E como comê-las? Em qualquer caso, verificando primeiro se estão bem vivas, com a concha fechada e retraindo os cílios salientes quando tocados. Compradas o mais tarde possível antes de as comer e guardadas no frigorífico. Vá lá, não sejamos tão exigentes, podem aguentar até 5 ou 6 dias no frigorífico, na gaveta dos legumes, de preferência embrulhadas num pano. Tradicionalmente, nunca nos “meses com r”, o que hoje já não faz sentido, com a técnica da ostricultura.

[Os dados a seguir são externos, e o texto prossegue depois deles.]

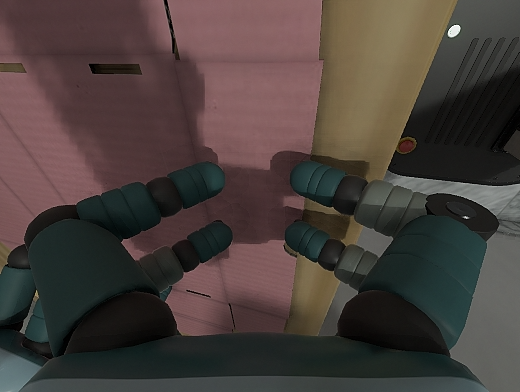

Variantes de cozinha de ostras são mais que muitas, desde uma bem antiga receita de pato com ostras e molho de trufas (no século XVII…). Escoffier regista 15 receitas e até há 16 no Livro de Pantagruel. Receitas modernas conheço de bifes com ostras, de vários tipos de espetadas, escalfadas, gratinadas nas suas conchas com molhos diversos, até fritas embrulhadas em polme, muitas mais. Às vezes faço-as com alguma elaboração, outras vezes faço-as simplesmente assadas (no forno ou na chapa, como calha), sem a valva superior, e molhadas em manteiga derretida com limão, um toque muito suave de alho, pimenta e uma erva a gosto, mais alguma fantasia de momento, como uma ponta de gengibre, ou uma gota só de leite de coco ou uma quase invisível pitada de açaflor.

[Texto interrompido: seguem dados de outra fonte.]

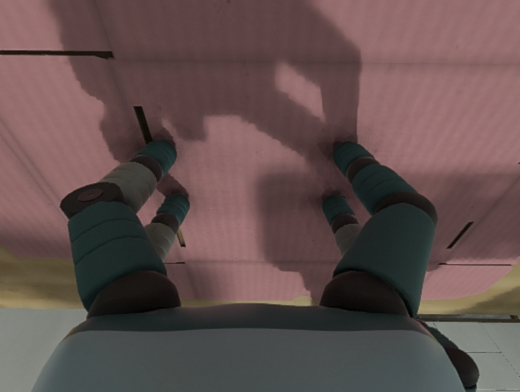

Mas nada chega a pegar numa ostra com a mão esquerda segurando-a bem na horizontal para que nada se perca, retirar a valva superior, com “alavancagem” de ponta de faca, descolar a ostra da valva inferior, levar à boca de uma só vez o bicho e toda a água que ficou guardada na valva inferior. Sem sal, sem pimenta, sem limão, sem nada! Puro sabor natural.